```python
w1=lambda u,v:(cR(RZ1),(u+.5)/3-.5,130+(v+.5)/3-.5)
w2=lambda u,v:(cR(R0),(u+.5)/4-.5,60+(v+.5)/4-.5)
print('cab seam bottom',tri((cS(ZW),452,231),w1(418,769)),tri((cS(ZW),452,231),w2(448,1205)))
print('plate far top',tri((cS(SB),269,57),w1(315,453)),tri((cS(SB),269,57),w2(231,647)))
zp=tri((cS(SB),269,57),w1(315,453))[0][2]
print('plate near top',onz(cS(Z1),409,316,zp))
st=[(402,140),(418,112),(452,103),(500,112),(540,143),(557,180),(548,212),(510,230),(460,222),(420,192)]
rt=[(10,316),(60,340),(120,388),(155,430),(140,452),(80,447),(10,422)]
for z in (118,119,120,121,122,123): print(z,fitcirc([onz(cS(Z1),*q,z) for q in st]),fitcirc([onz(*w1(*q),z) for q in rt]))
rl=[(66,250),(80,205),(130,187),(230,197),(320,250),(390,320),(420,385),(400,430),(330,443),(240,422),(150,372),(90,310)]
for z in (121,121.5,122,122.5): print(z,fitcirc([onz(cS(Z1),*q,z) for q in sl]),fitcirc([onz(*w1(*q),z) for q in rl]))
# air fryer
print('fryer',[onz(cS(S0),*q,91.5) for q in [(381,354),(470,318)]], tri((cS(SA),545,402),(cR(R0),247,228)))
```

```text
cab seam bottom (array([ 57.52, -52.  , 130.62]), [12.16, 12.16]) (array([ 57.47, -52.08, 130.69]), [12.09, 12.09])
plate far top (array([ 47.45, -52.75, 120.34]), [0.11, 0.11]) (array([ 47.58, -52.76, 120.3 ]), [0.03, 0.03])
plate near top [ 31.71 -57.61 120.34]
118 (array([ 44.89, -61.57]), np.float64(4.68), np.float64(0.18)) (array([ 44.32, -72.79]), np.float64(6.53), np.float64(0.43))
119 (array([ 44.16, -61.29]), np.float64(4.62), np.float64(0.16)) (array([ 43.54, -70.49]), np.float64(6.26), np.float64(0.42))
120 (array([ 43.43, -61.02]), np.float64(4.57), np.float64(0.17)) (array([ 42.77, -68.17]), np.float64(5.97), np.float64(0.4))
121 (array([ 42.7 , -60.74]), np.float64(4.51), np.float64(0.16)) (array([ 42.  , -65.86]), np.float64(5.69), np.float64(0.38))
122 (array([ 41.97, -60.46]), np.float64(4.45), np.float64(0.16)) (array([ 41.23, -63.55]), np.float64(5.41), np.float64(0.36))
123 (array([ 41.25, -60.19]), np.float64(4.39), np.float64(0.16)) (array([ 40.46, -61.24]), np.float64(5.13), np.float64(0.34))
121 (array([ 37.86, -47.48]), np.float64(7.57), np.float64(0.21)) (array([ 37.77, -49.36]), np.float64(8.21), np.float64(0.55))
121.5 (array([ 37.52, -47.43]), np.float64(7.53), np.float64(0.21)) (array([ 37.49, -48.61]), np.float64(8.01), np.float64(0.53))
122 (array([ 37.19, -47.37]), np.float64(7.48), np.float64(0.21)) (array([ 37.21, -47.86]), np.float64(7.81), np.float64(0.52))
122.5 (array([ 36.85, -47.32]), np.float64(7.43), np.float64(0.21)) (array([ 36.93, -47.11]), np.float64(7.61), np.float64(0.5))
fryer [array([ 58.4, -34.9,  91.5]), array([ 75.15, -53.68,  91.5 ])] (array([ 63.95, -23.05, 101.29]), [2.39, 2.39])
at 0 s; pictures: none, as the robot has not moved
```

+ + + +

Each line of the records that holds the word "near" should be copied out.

print('plate near top',onz(cS(Z1),409,316,zp))
plate near top [ 31.71 -57.61 120.34]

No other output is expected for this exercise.